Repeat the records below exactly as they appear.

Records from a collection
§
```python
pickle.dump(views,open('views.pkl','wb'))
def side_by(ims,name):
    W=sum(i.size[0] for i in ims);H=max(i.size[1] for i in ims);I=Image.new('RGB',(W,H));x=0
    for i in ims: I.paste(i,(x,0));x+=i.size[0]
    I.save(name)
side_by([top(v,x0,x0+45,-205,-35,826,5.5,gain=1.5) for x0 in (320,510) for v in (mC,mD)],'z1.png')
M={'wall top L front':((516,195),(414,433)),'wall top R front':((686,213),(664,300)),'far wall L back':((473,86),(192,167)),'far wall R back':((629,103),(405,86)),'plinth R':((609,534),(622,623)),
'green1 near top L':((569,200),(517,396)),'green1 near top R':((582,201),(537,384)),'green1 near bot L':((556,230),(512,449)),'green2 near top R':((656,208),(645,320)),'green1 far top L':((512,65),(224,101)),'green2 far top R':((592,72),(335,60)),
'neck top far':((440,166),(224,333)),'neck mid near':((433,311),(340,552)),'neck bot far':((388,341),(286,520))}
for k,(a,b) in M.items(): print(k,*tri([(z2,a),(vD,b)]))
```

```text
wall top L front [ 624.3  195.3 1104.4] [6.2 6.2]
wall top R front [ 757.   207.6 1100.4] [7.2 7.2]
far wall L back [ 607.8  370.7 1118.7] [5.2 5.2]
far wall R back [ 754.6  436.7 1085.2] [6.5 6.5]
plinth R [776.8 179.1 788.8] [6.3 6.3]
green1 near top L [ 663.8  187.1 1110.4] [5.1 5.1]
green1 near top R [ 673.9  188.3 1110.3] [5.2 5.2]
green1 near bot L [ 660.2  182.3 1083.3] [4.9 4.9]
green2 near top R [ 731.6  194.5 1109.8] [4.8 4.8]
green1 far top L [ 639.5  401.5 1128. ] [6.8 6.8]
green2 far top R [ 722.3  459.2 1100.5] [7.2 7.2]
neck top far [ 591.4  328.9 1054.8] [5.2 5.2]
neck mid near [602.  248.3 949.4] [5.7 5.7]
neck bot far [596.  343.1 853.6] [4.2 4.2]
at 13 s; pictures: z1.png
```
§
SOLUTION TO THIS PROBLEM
```python
pickle.dump(views,open('views.pkl','wb'))
def side_by(ims,name):
    W=sum(i.size[0] for i in ims);H=max(i.size[1] for i in ims);I=Image.new('RGB',(W,H));x=0
    for i in ims: I.paste(i,(x,0));x+=i.size[0]
    I.save(name)
side_by([top(v,x0,x0+45,-205,-35,826,5.5,gain=1.5) for x0 in (320,510) for v in (mC,mD)],'z1.png')
M={'wall top L front':((516,195),(414,433)),'wall top R front':((686,213),(664,300)),'far wall L back':((473,86),(192,167)),'far wall R back':((629,103),(405,86)),'plinth R':((609,534),(622,623)),
'green1 near top L':((569,200),(517,396)),'green1 near top R':((582,201),(537,384)),'green1 near bot L':((556,230),(512,449)),'green2 near top R':((656,208),(645,320)),'green1 far top L':((512,65),(224,101)),'green2 far top R':((592,72),(335,60)),
'neck top far':((440,166),(224,333)),'neck mid near':((433,311),(340,552)),'neck bot far':((388,341),(286,520))}
for k,(a,b) in M.items(): print(k,*tri([(z2,a),(vD,b)]))
```

```text
wall top L front [ 624.3  195.3 1104.4] [6.2 6.2]
wall top R front [ 757.   207.6 1100.4] [7.2 7.2]
far wall L back [ 607.8  370.7 1118.7] [5.2 5.2]
far wall R back [ 754.6  436.7 1085.2] [6.5 6.5]
plinth R [776.8 179.1 788.8] [6.3 6.3]
green1 near top L [ 663.8  187.1 1110.4] [5.1 5.1]
green1 near top R [ 673.9  188.3 1110.3] [5.2 5.2]
green1 near bot L [ 660.2  182.3 1083.3] [4.9 4.9]
green2 near top R [ 731.6  194.5 1109.8] [4.8 4.8]
green1 far top L [ 639.5  401.5 1128. ] [6.8 6.8]
green2 far top R [ 722.3  459.2 1100.5] [7.2 7.2]
neck top far [ 591.4  328.9 1054.8] [5.2 5.2]
neck mid near [602.  248.3 949.4] [5.7 5.7]
neck bot far [596.  343.1 853.6] [4.2 4.2]
at 13 s; pictures: z1.png
```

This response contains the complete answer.